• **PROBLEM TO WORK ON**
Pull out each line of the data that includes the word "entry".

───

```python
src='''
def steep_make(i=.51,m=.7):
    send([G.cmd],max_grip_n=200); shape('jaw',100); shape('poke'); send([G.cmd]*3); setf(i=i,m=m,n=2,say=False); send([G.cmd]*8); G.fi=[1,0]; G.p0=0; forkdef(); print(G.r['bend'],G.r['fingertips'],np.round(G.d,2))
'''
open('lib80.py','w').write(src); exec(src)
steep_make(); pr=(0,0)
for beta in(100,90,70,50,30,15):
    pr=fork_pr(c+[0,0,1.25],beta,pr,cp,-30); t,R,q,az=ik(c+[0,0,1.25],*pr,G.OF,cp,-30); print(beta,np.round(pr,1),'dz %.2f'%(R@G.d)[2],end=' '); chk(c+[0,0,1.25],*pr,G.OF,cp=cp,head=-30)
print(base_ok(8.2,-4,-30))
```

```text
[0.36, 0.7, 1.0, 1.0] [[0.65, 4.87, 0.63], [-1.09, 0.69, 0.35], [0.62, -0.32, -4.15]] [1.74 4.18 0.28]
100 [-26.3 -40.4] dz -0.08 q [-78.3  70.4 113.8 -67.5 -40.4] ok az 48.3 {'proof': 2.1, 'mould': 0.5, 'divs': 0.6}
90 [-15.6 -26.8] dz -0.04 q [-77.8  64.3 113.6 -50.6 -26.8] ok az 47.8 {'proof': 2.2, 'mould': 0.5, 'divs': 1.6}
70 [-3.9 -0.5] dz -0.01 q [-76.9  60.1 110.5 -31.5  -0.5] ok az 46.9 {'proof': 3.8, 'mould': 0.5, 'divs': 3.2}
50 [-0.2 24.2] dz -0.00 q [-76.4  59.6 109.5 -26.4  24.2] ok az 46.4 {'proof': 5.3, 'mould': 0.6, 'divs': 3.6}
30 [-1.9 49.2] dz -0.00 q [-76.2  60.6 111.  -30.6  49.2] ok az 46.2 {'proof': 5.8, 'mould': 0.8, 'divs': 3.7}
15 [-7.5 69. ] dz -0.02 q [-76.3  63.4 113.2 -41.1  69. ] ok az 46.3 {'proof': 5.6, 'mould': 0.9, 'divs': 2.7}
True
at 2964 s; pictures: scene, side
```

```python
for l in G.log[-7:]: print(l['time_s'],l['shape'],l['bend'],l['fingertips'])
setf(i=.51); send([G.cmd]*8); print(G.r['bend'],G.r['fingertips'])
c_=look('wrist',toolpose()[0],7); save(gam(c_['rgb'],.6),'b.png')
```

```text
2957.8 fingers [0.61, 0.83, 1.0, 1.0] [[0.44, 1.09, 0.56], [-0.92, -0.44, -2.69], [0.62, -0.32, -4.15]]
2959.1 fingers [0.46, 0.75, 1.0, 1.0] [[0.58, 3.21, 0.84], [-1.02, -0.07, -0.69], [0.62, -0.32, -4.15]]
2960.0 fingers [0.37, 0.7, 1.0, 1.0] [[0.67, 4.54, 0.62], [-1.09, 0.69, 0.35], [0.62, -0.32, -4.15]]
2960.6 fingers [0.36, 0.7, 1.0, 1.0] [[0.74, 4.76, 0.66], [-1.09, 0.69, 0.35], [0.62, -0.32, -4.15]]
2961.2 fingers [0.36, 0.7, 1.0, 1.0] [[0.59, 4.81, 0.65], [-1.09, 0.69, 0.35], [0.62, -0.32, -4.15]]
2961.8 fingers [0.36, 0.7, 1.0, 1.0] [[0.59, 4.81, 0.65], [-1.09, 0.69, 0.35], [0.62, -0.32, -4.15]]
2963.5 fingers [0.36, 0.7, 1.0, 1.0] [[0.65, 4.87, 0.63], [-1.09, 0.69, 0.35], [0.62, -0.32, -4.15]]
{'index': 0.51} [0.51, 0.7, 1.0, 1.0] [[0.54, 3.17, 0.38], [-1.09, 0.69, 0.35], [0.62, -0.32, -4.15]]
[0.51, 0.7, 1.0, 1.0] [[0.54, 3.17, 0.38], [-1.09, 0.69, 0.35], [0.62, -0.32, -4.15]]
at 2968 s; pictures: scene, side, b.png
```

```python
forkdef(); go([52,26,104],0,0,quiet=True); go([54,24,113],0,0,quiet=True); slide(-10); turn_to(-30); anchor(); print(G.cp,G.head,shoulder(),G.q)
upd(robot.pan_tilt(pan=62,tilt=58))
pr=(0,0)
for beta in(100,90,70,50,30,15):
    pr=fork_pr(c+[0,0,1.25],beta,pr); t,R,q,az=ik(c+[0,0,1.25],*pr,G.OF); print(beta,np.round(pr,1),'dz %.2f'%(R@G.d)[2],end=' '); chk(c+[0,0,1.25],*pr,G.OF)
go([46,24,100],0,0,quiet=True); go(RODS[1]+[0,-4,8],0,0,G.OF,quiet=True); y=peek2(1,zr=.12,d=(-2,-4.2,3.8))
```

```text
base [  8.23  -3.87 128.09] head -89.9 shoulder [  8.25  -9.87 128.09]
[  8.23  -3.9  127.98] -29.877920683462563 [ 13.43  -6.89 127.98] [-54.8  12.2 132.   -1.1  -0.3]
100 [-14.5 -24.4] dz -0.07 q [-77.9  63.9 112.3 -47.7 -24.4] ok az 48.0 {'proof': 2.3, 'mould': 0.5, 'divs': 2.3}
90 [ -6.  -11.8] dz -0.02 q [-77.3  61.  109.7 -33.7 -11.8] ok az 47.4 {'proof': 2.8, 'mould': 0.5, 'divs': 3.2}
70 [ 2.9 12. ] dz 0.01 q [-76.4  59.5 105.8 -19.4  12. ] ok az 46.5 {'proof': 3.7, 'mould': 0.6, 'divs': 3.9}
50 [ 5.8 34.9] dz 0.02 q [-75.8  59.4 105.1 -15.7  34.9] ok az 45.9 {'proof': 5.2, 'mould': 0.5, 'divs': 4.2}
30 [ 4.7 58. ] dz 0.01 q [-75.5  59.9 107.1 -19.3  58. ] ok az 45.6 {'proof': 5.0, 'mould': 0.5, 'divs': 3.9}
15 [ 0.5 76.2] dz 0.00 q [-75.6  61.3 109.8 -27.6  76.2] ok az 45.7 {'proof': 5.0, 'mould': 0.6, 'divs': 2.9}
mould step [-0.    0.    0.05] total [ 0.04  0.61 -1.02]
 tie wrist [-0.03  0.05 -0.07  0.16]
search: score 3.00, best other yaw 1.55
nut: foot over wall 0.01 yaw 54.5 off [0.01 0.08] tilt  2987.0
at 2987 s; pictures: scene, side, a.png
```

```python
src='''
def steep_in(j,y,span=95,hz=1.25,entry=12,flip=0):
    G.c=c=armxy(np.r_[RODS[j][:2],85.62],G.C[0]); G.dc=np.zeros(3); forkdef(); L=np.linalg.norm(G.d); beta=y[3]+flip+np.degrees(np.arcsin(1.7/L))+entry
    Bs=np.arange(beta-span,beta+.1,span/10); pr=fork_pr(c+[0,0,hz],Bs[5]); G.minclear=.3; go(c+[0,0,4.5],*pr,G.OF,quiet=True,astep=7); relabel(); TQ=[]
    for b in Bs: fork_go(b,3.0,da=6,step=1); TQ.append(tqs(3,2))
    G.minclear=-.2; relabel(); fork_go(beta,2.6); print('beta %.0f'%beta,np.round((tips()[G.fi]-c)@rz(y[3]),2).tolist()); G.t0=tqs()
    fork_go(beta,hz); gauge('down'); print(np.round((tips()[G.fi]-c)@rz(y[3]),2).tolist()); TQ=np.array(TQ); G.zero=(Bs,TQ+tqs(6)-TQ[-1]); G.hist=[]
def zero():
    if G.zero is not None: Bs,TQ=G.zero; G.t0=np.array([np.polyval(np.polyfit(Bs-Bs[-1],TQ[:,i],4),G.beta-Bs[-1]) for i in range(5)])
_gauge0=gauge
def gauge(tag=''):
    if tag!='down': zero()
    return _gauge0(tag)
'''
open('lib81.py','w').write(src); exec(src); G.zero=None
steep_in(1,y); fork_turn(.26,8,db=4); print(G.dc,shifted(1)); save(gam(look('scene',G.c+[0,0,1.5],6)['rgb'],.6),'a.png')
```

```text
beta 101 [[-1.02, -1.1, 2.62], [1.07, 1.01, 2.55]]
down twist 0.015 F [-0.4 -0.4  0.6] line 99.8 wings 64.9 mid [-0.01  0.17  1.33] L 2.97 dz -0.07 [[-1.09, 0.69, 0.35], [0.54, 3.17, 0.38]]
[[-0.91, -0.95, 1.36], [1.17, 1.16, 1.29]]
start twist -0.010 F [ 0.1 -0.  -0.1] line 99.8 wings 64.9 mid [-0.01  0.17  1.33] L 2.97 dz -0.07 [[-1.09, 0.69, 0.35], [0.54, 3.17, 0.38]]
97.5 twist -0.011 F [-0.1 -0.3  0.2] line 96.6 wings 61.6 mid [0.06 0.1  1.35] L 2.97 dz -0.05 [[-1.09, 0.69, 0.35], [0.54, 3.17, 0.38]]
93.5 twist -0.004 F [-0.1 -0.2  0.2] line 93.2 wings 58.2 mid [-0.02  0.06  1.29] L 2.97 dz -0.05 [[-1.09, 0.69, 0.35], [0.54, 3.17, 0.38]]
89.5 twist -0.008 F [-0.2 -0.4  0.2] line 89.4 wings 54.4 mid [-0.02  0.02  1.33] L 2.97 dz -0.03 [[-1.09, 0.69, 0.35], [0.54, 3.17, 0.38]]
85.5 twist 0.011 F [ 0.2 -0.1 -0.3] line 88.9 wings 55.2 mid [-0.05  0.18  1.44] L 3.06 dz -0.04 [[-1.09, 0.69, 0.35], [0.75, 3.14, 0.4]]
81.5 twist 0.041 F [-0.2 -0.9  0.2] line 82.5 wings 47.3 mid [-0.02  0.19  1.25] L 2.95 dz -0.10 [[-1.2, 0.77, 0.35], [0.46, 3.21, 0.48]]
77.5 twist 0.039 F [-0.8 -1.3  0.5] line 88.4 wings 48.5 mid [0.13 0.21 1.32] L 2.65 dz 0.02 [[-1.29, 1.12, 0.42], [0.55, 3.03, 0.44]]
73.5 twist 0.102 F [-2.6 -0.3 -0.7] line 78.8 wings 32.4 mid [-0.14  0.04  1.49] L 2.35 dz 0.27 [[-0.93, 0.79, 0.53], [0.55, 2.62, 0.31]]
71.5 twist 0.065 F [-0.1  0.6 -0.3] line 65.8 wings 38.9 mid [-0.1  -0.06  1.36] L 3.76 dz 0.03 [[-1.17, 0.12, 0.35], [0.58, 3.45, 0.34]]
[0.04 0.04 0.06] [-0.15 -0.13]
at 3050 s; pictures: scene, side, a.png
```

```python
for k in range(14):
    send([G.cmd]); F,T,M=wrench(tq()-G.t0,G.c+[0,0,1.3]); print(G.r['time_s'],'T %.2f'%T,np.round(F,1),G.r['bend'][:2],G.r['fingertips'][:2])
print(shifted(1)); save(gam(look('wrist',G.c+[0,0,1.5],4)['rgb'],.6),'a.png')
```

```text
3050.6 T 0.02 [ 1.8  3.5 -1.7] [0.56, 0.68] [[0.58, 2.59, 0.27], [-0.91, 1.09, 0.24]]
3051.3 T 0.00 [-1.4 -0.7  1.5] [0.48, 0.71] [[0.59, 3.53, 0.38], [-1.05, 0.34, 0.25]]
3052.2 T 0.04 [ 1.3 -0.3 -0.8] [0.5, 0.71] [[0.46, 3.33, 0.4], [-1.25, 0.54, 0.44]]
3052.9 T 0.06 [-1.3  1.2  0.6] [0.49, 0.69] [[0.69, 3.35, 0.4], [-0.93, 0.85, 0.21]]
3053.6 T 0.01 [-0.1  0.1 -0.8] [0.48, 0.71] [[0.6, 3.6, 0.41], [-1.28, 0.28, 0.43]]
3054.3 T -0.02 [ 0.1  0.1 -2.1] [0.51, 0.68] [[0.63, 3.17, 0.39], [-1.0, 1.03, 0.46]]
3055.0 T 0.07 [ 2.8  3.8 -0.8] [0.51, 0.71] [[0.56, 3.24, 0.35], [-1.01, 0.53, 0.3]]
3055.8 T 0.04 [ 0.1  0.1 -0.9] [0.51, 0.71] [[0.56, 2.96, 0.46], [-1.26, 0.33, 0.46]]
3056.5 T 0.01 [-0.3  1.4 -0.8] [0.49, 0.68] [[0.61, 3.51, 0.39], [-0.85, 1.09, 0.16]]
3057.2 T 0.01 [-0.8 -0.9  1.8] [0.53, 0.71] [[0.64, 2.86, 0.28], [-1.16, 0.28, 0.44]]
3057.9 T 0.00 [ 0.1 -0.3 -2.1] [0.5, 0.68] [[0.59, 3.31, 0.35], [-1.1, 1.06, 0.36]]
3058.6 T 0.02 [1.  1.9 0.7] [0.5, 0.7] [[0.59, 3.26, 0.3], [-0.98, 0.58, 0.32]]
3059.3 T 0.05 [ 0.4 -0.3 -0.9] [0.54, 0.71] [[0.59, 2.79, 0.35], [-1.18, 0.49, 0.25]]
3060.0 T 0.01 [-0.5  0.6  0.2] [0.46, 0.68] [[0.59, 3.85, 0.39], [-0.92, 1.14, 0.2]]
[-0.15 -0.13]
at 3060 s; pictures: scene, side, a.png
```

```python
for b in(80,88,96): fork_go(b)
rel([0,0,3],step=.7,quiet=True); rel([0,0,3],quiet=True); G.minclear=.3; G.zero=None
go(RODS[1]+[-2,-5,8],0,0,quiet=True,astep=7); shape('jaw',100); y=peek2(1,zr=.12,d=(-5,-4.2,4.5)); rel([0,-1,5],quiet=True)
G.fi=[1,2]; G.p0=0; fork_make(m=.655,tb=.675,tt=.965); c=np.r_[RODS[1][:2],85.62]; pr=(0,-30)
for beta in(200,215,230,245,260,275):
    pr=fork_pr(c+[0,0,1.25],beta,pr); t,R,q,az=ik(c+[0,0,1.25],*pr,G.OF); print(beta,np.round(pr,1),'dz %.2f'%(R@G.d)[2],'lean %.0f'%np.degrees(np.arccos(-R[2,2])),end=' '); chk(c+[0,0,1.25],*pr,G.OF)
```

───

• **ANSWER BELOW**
def steep_in(j,y,span=95,hz=1.25,entry=12,flip=0):
    G.c=c=armxy(np.r_[RODS[j][:2],85.62],G.C[0]); G.dc=np.zeros(3); forkdef(); L=np.linalg.norm(G.d); beta=y[3]+flip+np.degrees(np.arcsin(1.7/L))+entry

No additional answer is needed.